- Texte visé : Texte de la commission sur le projet de loi, adopté par le Sénat, après engagement de la procédure accélérée, relatif à la restitution de biens culturels provenant d’États qui, du fait d’une appropriation illicite, en ont été privés (n°2408)., n° 2628-A0
- Stade de lecture : 1ère lecture (2ème assemblée saisie)
- Examiné par : Assemblée nationale (séance publique)
I. – A l’alinéa 39, après le mot :
« députés »,
insérer les mots :
« , dont un de l’opposition ».
II. – En conséquence, compléter le même alinéa 39 par les mots :
« , dont un de l’opposition ».
Par cet amendement, le groupe LFI réitère son souhait de renforcer le rôle du Parlement dans le processus de restitution, en permettant notamment aux député•es et sénateur•rices issu•es de l'opposition de pouvoir peser davantage sur la décision finale de restituer ou non un bien culturel.
En l'état actuel de la rédaction de l'article, la commission nationale des restitutions, qui se prononce sur l'opportunité ou non de répondre positivement à une demande de restitution émanant d'un Etat étranger, est composée de deux député•es et de deux sénateur•rices.

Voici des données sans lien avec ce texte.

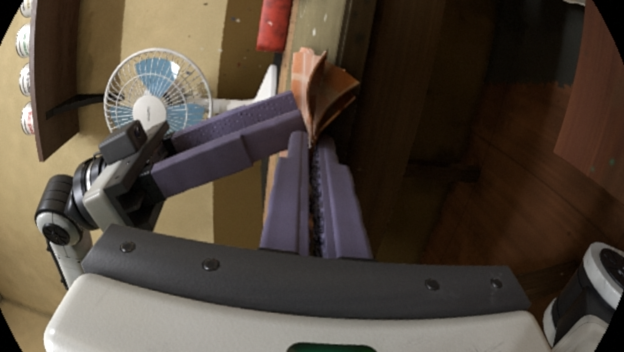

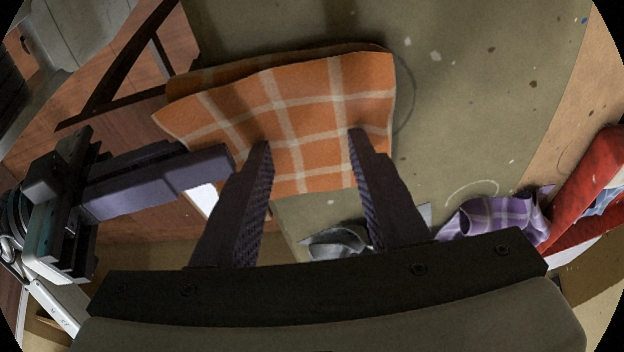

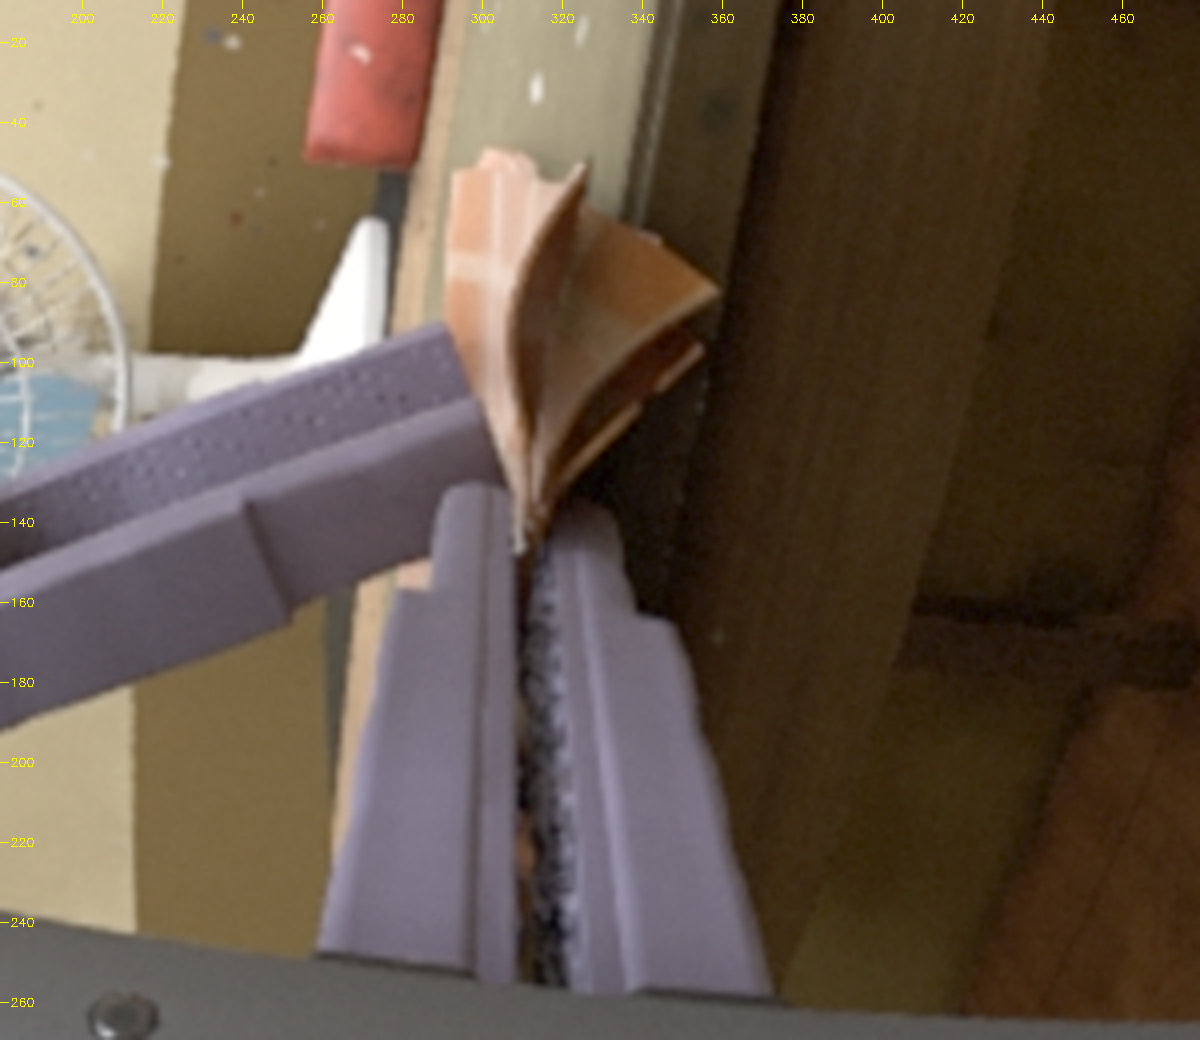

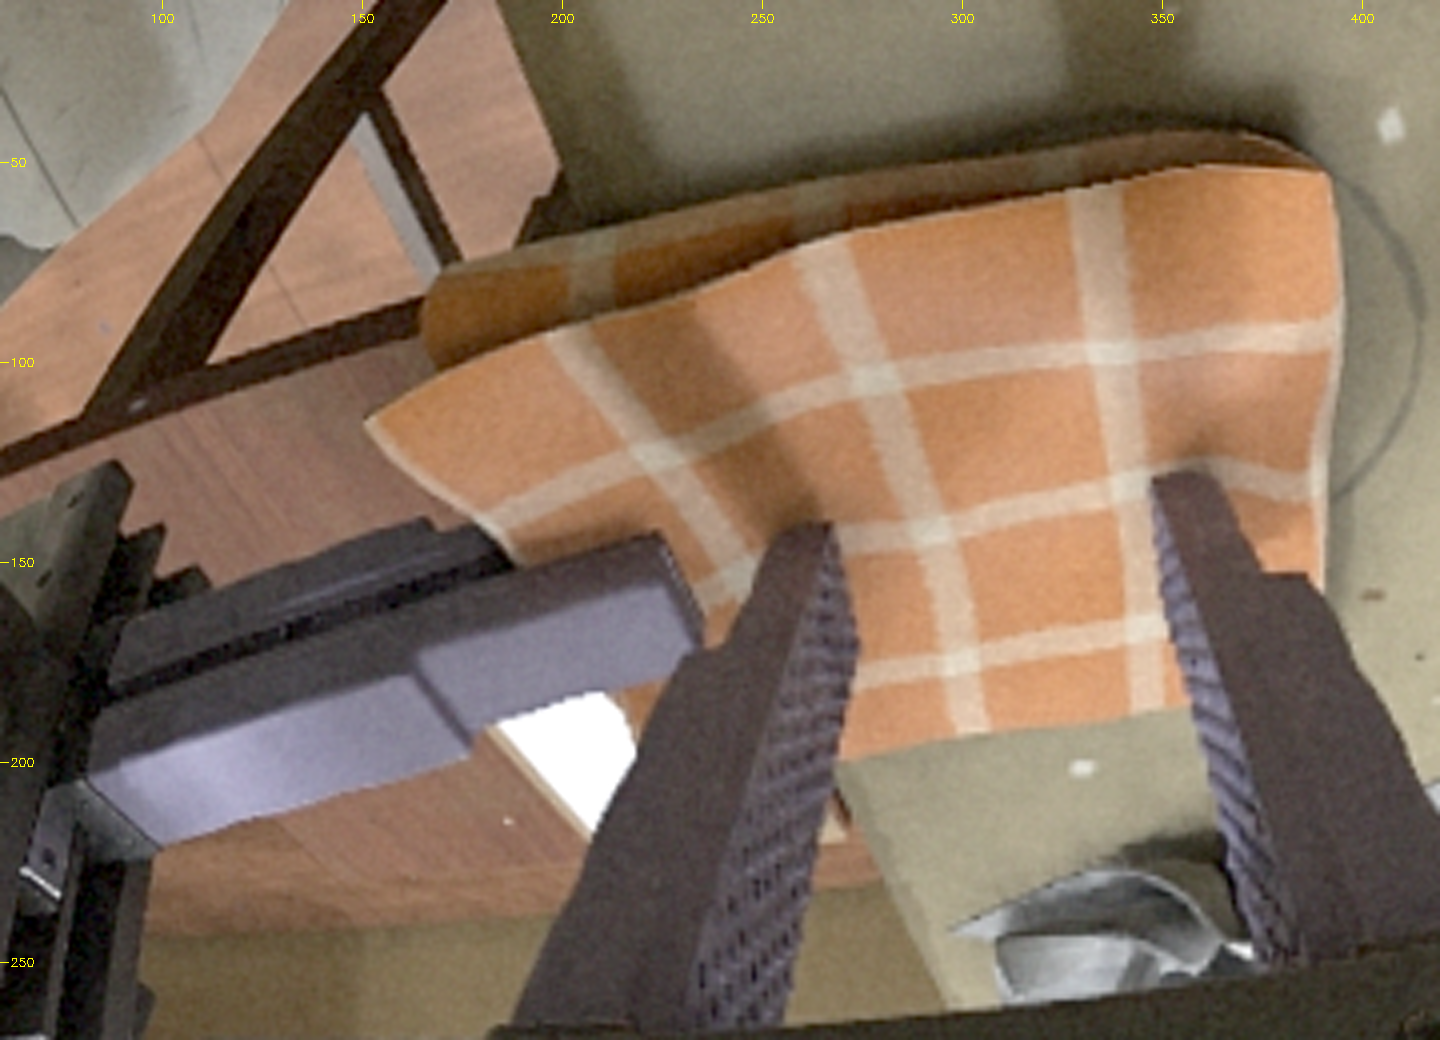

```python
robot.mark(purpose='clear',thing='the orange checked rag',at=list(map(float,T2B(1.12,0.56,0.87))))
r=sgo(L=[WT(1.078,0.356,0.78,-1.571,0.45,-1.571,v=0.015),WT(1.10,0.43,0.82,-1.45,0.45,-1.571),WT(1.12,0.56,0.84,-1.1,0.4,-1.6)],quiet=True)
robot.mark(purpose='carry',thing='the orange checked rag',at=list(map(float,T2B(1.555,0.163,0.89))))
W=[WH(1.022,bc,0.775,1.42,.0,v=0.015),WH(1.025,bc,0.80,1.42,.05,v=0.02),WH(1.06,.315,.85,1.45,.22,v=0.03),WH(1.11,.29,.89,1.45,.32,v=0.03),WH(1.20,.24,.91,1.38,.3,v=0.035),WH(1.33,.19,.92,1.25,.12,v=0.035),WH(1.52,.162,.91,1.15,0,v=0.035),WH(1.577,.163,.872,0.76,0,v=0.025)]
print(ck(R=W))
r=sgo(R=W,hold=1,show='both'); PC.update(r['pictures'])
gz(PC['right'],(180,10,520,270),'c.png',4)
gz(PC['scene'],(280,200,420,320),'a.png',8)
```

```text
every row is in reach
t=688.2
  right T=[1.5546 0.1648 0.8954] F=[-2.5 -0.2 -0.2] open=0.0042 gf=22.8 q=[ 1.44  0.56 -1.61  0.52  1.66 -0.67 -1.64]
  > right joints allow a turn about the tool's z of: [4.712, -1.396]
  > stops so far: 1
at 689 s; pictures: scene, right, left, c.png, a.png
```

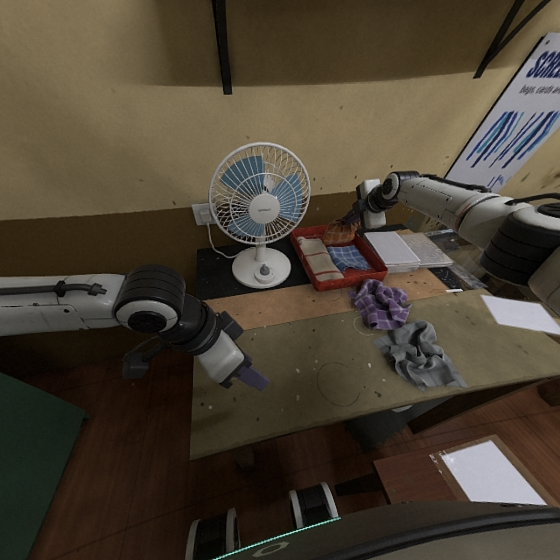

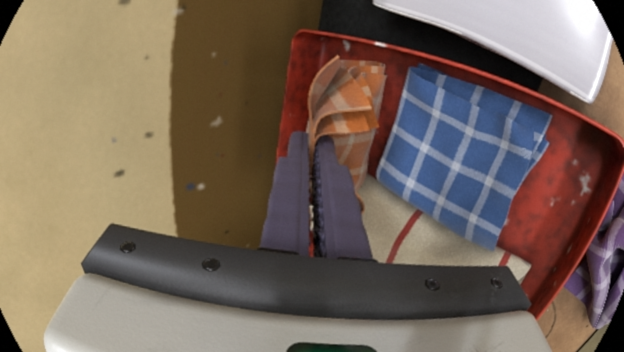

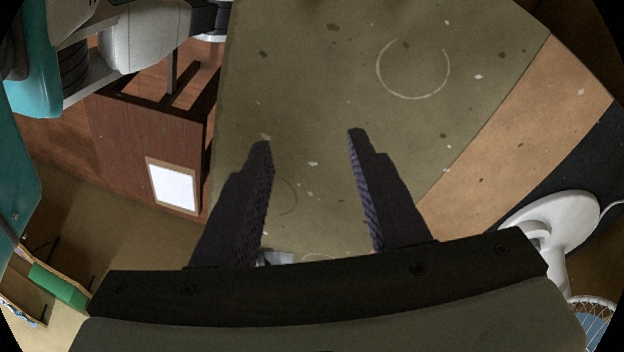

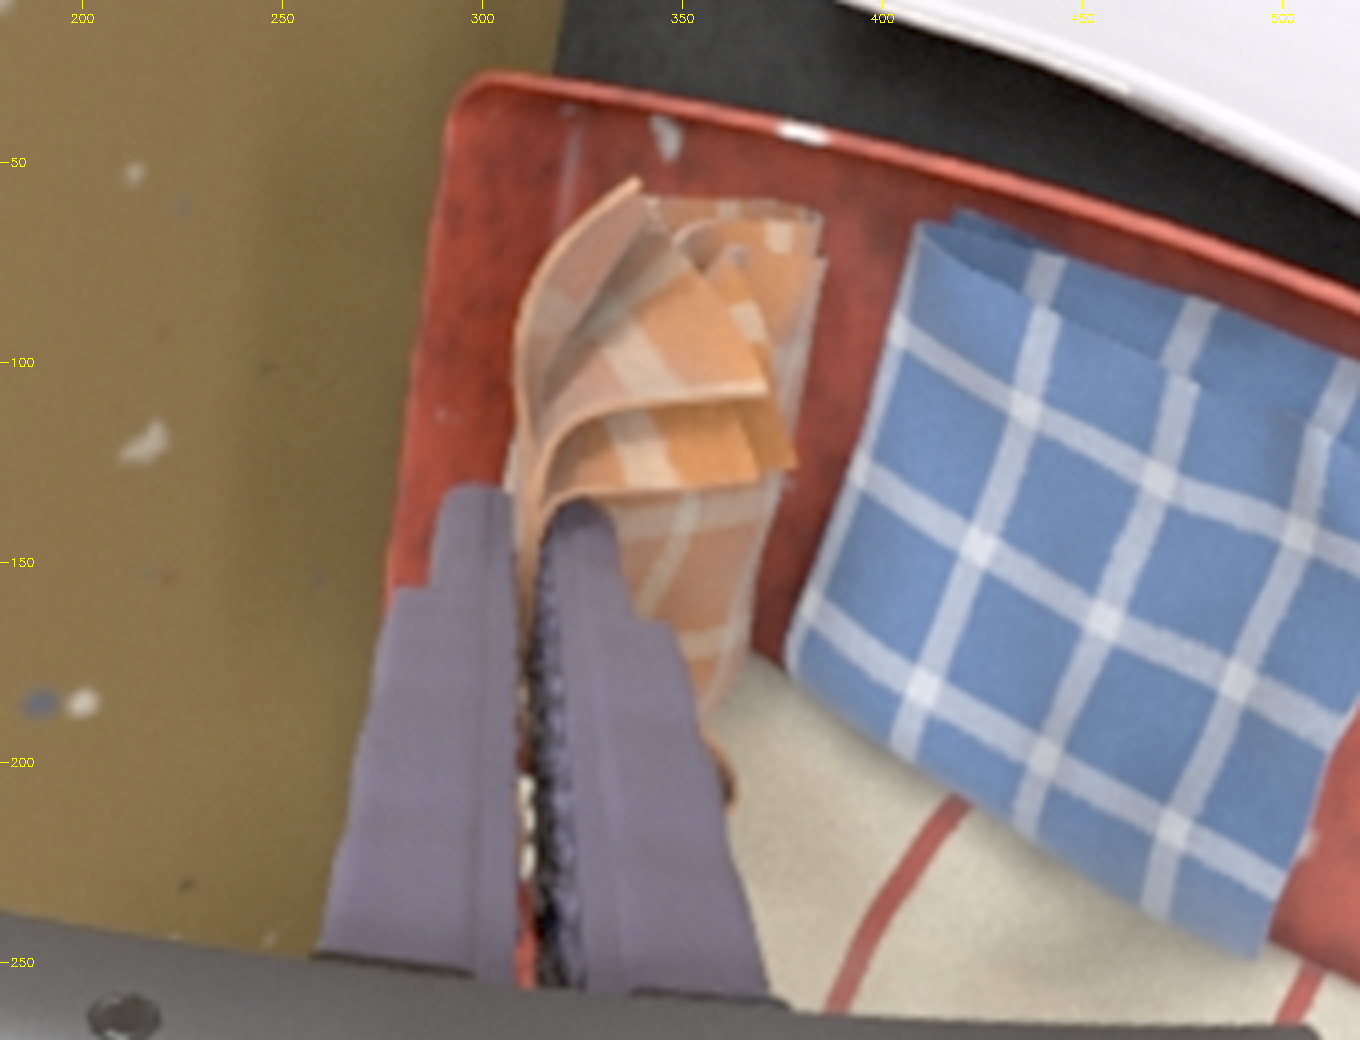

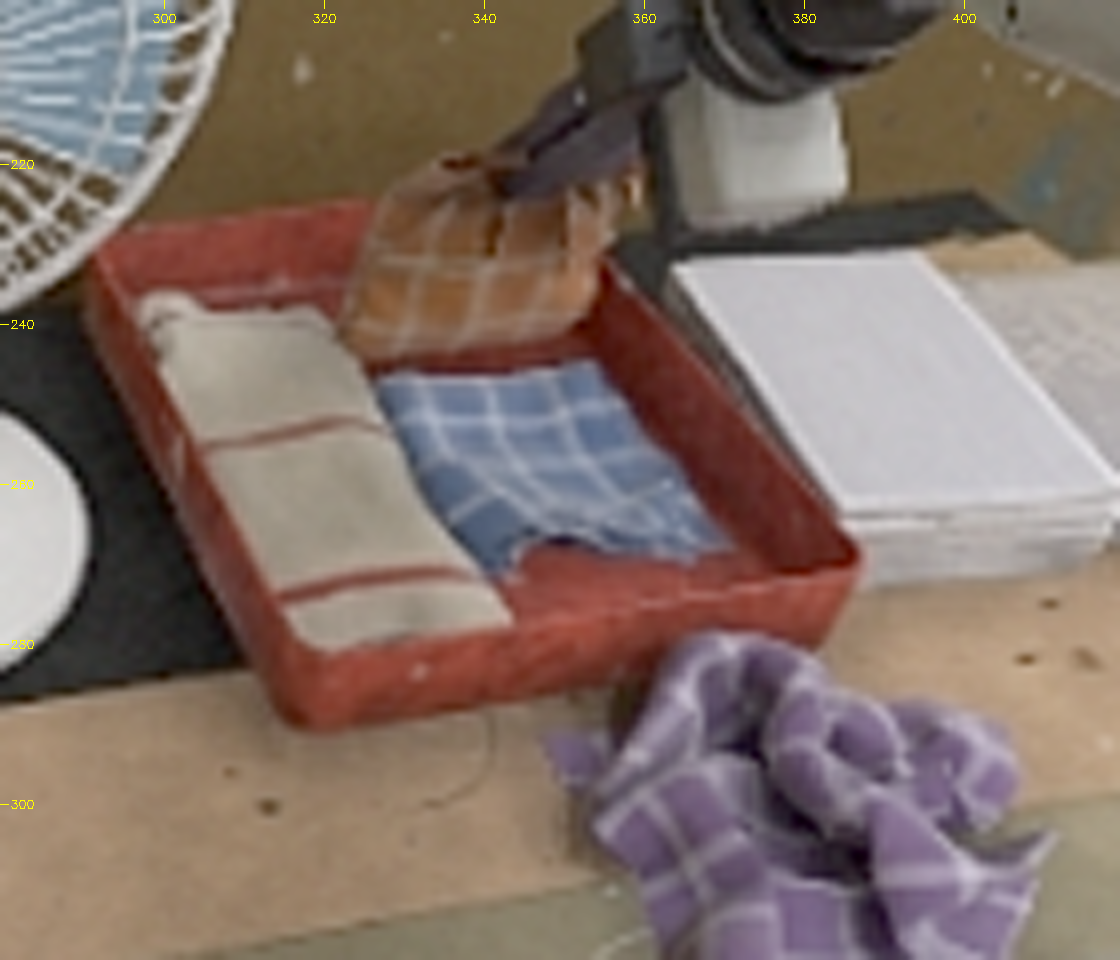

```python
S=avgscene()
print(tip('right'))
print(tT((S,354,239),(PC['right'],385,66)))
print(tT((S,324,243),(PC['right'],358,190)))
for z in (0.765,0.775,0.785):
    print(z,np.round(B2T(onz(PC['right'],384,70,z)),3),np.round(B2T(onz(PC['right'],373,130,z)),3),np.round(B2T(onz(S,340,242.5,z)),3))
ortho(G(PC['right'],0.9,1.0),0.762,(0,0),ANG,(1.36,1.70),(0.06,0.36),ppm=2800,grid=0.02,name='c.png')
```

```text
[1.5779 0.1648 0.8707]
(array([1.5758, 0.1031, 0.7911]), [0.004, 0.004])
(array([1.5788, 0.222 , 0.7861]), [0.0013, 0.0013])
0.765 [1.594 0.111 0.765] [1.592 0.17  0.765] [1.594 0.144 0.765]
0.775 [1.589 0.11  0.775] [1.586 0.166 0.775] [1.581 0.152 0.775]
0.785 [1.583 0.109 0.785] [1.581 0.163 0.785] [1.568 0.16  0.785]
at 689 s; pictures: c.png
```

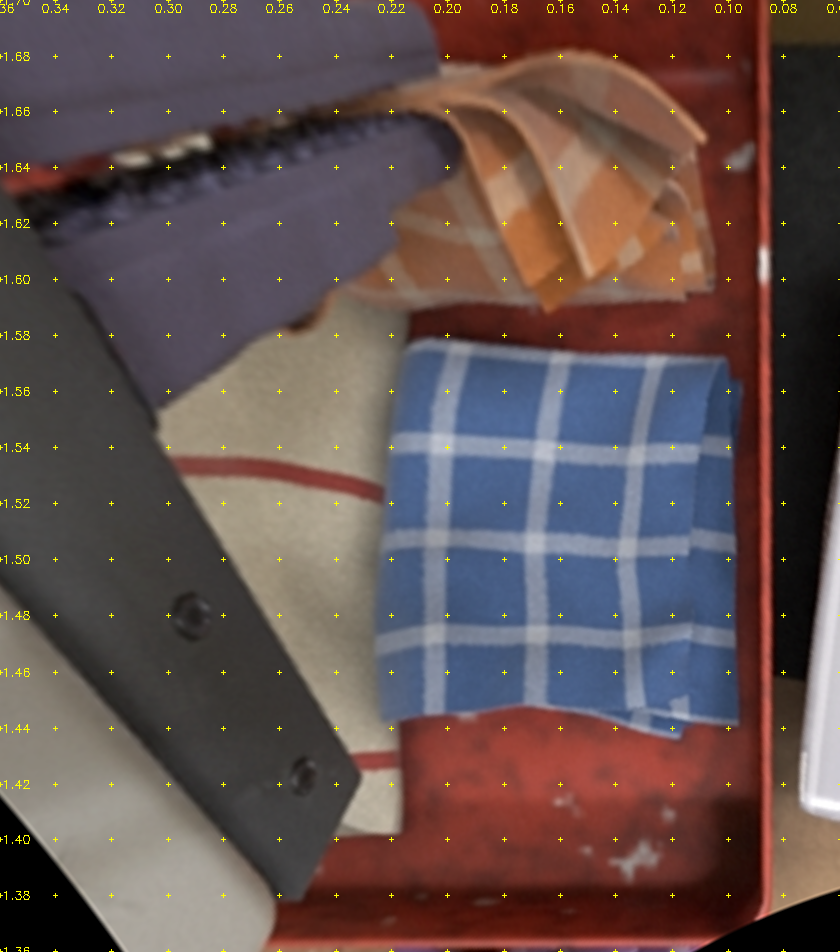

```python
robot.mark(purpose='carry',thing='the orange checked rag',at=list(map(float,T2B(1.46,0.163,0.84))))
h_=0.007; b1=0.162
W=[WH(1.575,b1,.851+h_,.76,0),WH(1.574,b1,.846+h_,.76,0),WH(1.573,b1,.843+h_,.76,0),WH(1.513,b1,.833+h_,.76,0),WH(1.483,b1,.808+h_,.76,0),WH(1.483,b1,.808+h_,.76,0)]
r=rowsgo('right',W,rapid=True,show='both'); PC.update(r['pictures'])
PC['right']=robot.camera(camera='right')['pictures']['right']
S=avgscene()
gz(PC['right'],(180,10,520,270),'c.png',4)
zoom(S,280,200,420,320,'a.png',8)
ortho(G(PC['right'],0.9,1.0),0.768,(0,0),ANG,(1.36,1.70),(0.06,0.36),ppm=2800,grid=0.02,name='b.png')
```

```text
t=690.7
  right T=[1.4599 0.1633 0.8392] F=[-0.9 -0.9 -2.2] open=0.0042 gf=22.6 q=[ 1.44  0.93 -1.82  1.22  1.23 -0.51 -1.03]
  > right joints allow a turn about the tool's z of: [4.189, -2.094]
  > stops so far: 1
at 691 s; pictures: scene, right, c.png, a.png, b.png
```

Or, aucune disposition ne garantit que ces membres reflèteront la diversité politique de leurs chambres respectives, et par conséquent, le risque que l'opposition soit totalement éclipsée du processus de restitution est réel. Par conséquent, nous proposons qu'un membre de chacune des chambres soit obligatoirement issu de l'opposition, ce qui permettra également de renforcer la légitimité démocratique des avis rendus, ces avis étant pris en compte dans la décision de restitution qui reste aux mains de l'exécutif.